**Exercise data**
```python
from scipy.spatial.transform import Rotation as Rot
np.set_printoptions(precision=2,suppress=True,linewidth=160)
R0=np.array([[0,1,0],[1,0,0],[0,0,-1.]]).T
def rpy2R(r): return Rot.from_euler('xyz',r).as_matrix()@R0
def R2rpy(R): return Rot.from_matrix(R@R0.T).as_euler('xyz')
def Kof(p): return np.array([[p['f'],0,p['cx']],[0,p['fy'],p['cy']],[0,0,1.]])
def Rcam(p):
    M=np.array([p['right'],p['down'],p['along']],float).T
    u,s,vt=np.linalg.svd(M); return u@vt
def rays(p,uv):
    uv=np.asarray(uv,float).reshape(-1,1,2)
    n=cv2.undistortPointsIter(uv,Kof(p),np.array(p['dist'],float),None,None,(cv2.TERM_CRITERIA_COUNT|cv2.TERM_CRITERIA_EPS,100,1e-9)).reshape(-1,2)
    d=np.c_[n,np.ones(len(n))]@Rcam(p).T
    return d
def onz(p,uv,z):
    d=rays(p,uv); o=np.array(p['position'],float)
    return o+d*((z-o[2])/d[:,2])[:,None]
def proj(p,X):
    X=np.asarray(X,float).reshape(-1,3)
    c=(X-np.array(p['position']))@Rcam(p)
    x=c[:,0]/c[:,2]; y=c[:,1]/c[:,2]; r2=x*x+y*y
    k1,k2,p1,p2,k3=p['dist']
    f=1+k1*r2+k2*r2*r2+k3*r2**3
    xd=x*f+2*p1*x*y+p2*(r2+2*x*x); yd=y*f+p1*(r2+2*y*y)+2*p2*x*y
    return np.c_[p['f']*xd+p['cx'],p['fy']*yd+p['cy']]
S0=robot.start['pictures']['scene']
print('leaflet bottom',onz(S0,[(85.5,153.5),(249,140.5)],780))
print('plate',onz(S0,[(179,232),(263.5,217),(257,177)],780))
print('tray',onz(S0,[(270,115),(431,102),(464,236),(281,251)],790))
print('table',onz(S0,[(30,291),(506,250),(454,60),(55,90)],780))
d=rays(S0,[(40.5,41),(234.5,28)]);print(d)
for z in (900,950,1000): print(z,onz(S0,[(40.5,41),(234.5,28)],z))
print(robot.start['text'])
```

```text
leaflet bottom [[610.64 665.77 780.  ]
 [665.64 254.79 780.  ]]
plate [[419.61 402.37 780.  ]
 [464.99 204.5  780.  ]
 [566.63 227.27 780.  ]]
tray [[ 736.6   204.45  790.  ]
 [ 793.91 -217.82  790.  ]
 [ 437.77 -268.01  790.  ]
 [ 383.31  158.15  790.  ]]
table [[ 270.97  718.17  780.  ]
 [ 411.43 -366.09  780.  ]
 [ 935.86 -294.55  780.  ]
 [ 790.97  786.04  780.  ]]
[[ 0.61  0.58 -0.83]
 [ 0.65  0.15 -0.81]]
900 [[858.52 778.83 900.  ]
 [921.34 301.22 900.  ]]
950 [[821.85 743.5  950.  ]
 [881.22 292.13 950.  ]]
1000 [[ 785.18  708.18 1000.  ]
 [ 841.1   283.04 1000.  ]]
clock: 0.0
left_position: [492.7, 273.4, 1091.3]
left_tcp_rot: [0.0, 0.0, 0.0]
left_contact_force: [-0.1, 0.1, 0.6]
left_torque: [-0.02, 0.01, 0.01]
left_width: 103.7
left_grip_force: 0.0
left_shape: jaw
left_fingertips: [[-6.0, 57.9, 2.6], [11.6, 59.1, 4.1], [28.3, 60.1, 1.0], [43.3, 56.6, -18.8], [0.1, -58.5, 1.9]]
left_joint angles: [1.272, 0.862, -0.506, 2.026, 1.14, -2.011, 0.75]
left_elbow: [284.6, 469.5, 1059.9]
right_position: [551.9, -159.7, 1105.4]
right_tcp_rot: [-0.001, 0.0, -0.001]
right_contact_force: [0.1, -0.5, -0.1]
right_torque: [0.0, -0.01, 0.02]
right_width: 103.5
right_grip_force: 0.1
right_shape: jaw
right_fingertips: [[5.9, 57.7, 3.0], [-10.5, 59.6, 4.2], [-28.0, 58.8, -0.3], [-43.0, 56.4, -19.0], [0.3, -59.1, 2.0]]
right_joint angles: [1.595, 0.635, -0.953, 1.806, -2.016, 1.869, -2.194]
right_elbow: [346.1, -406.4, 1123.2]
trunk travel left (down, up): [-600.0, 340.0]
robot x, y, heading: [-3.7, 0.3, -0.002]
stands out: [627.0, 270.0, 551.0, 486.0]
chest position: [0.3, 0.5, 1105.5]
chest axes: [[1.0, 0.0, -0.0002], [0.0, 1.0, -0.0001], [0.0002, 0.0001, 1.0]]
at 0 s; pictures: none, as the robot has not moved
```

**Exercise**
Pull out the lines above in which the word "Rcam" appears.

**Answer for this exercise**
def Rcam(p):
    d=np.c_[n,np.ones(len(n))]@Rcam(p).T
    c=(X-np.array(p['position']))@Rcam(p)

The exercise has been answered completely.